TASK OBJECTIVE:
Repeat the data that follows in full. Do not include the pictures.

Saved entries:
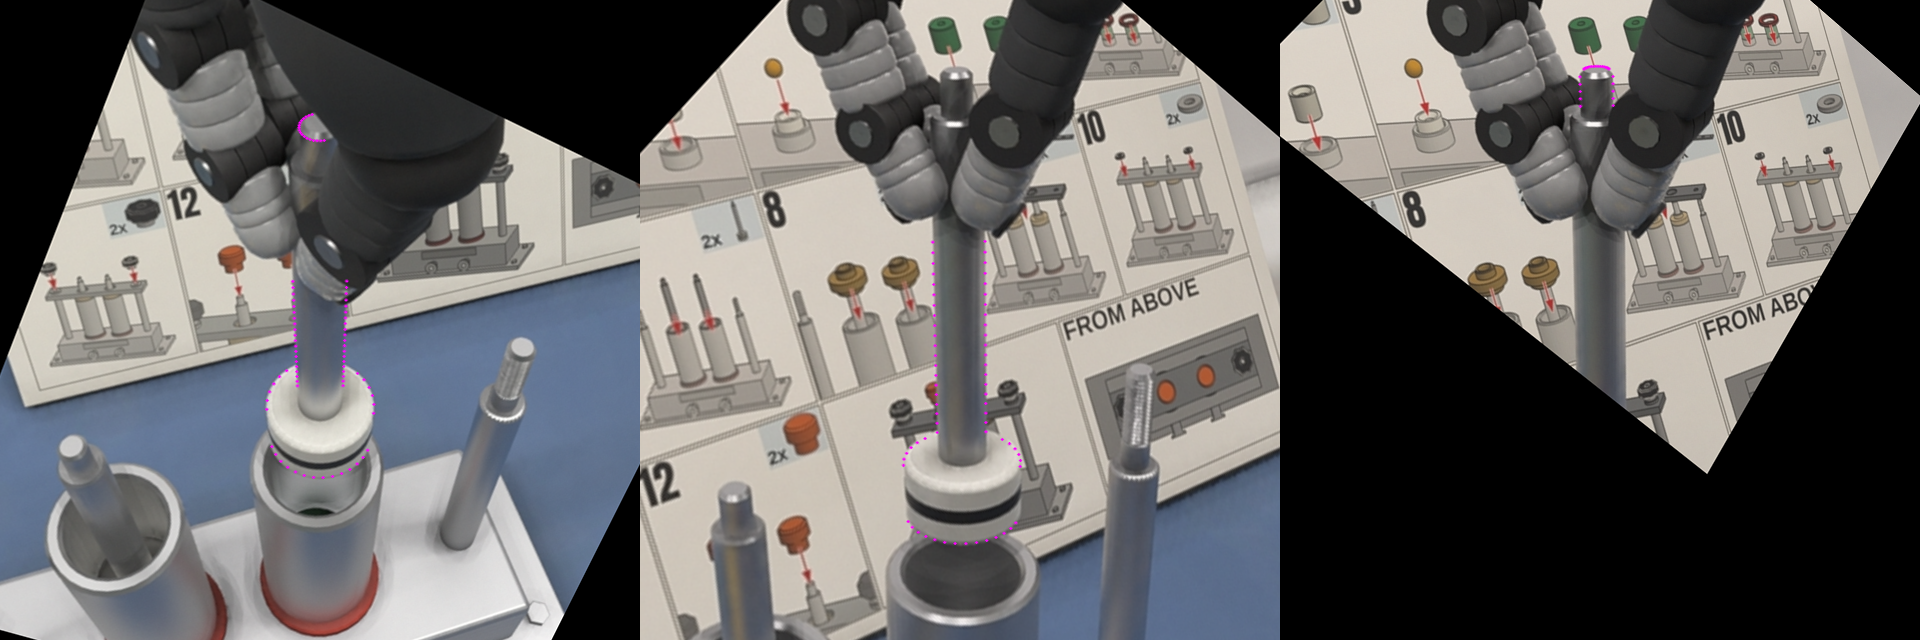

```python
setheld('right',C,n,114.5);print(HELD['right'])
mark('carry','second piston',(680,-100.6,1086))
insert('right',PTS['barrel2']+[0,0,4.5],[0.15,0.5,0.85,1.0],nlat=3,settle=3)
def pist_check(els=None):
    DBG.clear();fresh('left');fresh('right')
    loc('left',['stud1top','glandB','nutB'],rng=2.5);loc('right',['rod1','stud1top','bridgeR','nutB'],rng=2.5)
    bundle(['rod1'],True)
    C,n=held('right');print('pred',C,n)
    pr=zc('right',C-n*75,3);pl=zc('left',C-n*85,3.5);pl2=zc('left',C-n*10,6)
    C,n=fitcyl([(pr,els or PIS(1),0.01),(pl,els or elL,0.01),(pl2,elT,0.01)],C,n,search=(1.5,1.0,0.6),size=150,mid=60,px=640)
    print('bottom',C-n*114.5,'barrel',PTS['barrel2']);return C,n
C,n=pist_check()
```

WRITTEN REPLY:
```python
setheld('right',C,n,114.5);print(HELD['right'])
mark('carry','second piston',(680,-100.6,1086))
insert('right',PTS['barrel2']+[0,0,4.5],[0.15,0.5,0.85,1.0],nlat=3,settle=3)
def pist_check(els=None):
    DBG.clear();fresh('left');fresh('right')
    loc('left',['stud1top','glandB','nutB'],rng=2.5);loc('right',['rod1','stud1top','bridgeR','nutB'],rng=2.5)
    bundle(['rod1'],True)
    C,n=held('right');print('pred',C,n)
    pr=zc('right',C-n*75,3);pl=zc('left',C-n*85,3.5);pl2=zc('left',C-n*10,6)
    C,n=fitcyl([(pr,els or PIS(1),0.01),(pl,els or elL,0.01),(pl2,elT,0.01)],C,n,search=(1.5,1.0,0.6),size=150,mid=60,px=640)
    print('bottom',C-n*114.5,'barrel',PTS['barrel2']);return C,n
C,n=pist_check()
```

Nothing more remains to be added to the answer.